No Parque das Tribos vivem 700 famílias pertencentes a 35 etnias indígenas. A cacica geral do Parque das Tribos, Lutana Kokama, evidencia a necessidade de se olhar mais para o trabalho dessas estilistas e o consumirem, aumentando sua visibilidade e independência financeira.”Essa mostra vai trazer visibilidade para as mulheres indígenas que trabalham com modelos de roupa e com pinturas, para que elas possam se sentir empoderadas para trabalhar, para ter o seu ganho. As pessoas vão vir ao Parque das Tribos e vão ter a oportunidade de ver essas produções. Eu como cacique geral fico muito grata”, disse ela em entrevista à  Amazônia Real.

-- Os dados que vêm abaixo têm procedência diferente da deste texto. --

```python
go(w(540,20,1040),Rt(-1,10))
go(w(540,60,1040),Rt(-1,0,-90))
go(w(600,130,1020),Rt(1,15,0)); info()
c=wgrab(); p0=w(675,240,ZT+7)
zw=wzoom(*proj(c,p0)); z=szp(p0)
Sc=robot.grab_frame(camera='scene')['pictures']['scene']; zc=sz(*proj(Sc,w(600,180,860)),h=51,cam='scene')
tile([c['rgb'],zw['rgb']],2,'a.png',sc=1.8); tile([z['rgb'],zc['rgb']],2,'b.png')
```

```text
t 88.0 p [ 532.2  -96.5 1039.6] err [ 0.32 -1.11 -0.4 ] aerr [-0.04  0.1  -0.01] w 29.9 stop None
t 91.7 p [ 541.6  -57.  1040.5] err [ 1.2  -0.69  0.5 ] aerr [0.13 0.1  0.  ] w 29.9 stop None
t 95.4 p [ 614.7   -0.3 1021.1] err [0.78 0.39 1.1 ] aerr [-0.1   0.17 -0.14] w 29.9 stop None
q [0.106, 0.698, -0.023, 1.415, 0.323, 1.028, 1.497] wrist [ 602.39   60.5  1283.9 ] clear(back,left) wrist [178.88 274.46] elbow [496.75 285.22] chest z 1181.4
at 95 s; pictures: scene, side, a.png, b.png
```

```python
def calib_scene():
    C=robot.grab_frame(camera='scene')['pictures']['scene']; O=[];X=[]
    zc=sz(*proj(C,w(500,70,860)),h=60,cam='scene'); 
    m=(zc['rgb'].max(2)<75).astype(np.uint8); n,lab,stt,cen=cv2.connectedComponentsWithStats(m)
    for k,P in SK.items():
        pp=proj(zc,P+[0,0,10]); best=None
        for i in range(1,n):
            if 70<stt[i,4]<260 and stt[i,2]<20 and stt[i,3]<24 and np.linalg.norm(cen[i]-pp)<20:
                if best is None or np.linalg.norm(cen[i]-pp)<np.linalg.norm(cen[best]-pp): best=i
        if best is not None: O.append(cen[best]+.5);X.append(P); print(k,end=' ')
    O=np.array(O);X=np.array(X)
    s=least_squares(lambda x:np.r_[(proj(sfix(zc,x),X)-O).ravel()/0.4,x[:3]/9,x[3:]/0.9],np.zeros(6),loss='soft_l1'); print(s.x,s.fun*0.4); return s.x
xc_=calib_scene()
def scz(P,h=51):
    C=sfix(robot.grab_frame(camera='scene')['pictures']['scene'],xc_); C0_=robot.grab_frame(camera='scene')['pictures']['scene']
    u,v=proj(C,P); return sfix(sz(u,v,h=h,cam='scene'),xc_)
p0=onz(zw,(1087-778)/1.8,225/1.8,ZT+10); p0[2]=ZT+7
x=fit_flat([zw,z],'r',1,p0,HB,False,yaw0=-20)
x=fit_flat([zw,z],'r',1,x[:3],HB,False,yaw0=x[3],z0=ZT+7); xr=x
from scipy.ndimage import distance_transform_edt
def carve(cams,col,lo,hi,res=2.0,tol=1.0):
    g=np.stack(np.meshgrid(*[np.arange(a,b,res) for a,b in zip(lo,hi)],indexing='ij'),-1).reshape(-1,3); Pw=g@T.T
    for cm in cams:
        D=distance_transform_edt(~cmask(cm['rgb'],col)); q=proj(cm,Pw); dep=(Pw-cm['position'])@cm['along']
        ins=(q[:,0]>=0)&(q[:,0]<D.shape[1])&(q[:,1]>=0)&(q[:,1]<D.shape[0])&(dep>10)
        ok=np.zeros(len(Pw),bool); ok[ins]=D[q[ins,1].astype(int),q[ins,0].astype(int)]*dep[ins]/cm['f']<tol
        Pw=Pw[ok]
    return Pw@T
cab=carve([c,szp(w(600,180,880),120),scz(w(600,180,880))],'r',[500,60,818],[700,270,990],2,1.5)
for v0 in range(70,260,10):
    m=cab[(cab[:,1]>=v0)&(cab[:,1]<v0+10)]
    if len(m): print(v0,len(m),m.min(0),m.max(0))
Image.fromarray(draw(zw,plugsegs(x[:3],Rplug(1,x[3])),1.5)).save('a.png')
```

Reby Ferreira, produtora executiva do evento, acredita que a Mostra quebra estereótipos sobre a imagem dos indígenas não só no mundo da moda, mas para a comunidade em geral. “Resistência é a palavra que vem ao meu coração. Eu fiquei  emocionada com o evento, não imaginei que tomaria essa proporção e eu fui ver aqui através dos grafismos, das vestimentas a cultura de cada povo. Mostrar para o Brasil e para o mundo que indígena não tem só uma imagem, mas que são várias etnias e que é um povo lindo. Existe o estereótipo do indígena, o estereótipo da vergonha e hoje a gente está quebrando isso e mostrando que é bonito ser indígena”.

ª Mostra Intercultural de Moda Indígena do Brasil 

Veja onde serão os outros eventos

Data: 9 de abril

Horário: 18 horas (horário local)

Local: Salão Solimões, anexo do Palácio Rio Negro, localizado na Avenida 7 de Setembro, 1546, Centro

Data: 23 de abril

Horário: 18 horas (horário local)

Local: Praça de Alimentação do Sumaúma Park Shopping, localizado na Avenida Noel Nutels, 1762, Cidade Nova.

*As entradas serão gratuitas, mediante a apresentação de carteira de vacinação e utilização de máscaras durante todo o evento.